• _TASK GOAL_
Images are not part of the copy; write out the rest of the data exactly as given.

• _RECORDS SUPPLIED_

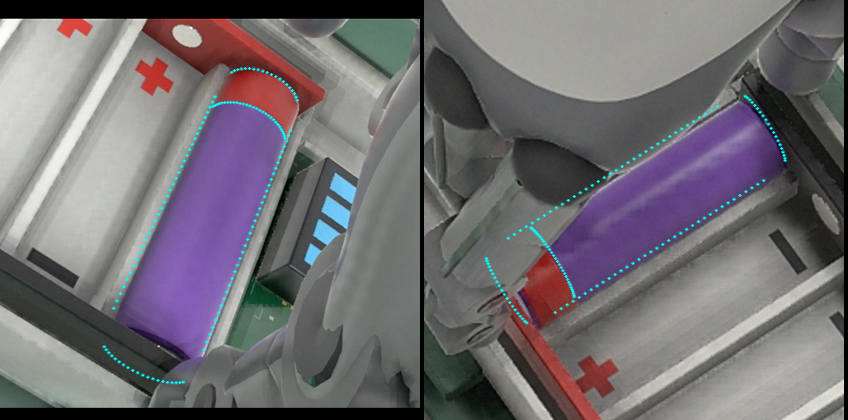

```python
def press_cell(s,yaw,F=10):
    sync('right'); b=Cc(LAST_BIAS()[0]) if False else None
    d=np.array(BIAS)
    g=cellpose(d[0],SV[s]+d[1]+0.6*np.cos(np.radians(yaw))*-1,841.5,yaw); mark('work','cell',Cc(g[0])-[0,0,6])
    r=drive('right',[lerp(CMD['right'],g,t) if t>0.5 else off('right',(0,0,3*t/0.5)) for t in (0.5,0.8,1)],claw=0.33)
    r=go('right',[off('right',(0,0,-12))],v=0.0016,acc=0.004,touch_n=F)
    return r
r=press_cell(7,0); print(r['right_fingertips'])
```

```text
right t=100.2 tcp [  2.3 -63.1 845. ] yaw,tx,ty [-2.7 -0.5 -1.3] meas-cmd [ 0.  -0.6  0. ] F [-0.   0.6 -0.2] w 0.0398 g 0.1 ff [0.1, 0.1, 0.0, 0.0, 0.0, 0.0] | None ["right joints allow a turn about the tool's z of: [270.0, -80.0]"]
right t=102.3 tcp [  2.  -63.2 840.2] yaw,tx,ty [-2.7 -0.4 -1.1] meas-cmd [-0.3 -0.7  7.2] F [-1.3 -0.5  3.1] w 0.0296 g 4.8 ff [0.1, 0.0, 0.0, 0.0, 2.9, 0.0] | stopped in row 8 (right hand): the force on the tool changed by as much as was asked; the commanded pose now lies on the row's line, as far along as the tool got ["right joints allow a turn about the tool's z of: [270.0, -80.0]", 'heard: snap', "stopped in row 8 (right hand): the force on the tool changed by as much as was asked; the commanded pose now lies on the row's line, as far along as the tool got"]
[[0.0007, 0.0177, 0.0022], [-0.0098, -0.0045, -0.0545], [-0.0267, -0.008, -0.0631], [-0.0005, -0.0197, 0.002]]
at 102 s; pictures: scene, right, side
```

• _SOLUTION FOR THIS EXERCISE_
```python
def press_cell(s,yaw,F=10):
    sync('right'); b=Cc(LAST_BIAS()[0]) if False else None
    d=np.array(BIAS)
    g=cellpose(d[0],SV[s]+d[1]+0.6*np.cos(np.radians(yaw))*-1,841.5,yaw); mark('work','cell',Cc(g[0])-[0,0,6])
    r=drive('right',[lerp(CMD['right'],g,t) if t>0.5 else off('right',(0,0,3*t/0.5)) for t in (0.5,0.8,1)],claw=0.33)
    r=go('right',[off('right',(0,0,-12))],v=0.0016,acc=0.004,touch_n=F)
    return r
r=press_cell(7,0); print(r['right_fingertips'])
```

```text
right t=100.2 tcp [  2.3 -63.1 845. ] yaw,tx,ty [-2.7 -0.5 -1.3] meas-cmd [ 0.  -0.6  0. ] F [-0.   0.6 -0.2] w 0.0398 g 0.1 ff [0.1, 0.1, 0.0, 0.0, 0.0, 0.0] | None ["right joints allow a turn about the tool's z of: [270.0, -80.0]"]
right t=102.3 tcp [  2.  -63.2 840.2] yaw,tx,ty [-2.7 -0.4 -1.1] meas-cmd [-0.3 -0.7  7.2] F [-1.3 -0.5  3.1] w 0.0296 g 4.8 ff [0.1, 0.0, 0.0, 0.0, 2.9, 0.0] | stopped in row 8 (right hand): the force on the tool changed by as much as was asked; the commanded pose now lies on the row's line, as far along as the tool got ["right joints allow a turn about the tool's z of: [270.0, -80.0]", 'heard: snap', "stopped in row 8 (right hand): the force on the tool changed by as much as was asked; the commanded pose now lies on the row's line, as far along as the tool got"]
[[0.0007, 0.0177, 0.0022], [-0.0098, -0.0045, -0.0545], [-0.0267, -0.008, -0.0631], [-0.0005, -0.0197, 0.002]]
at 102 s; pictures: scene, right, side
```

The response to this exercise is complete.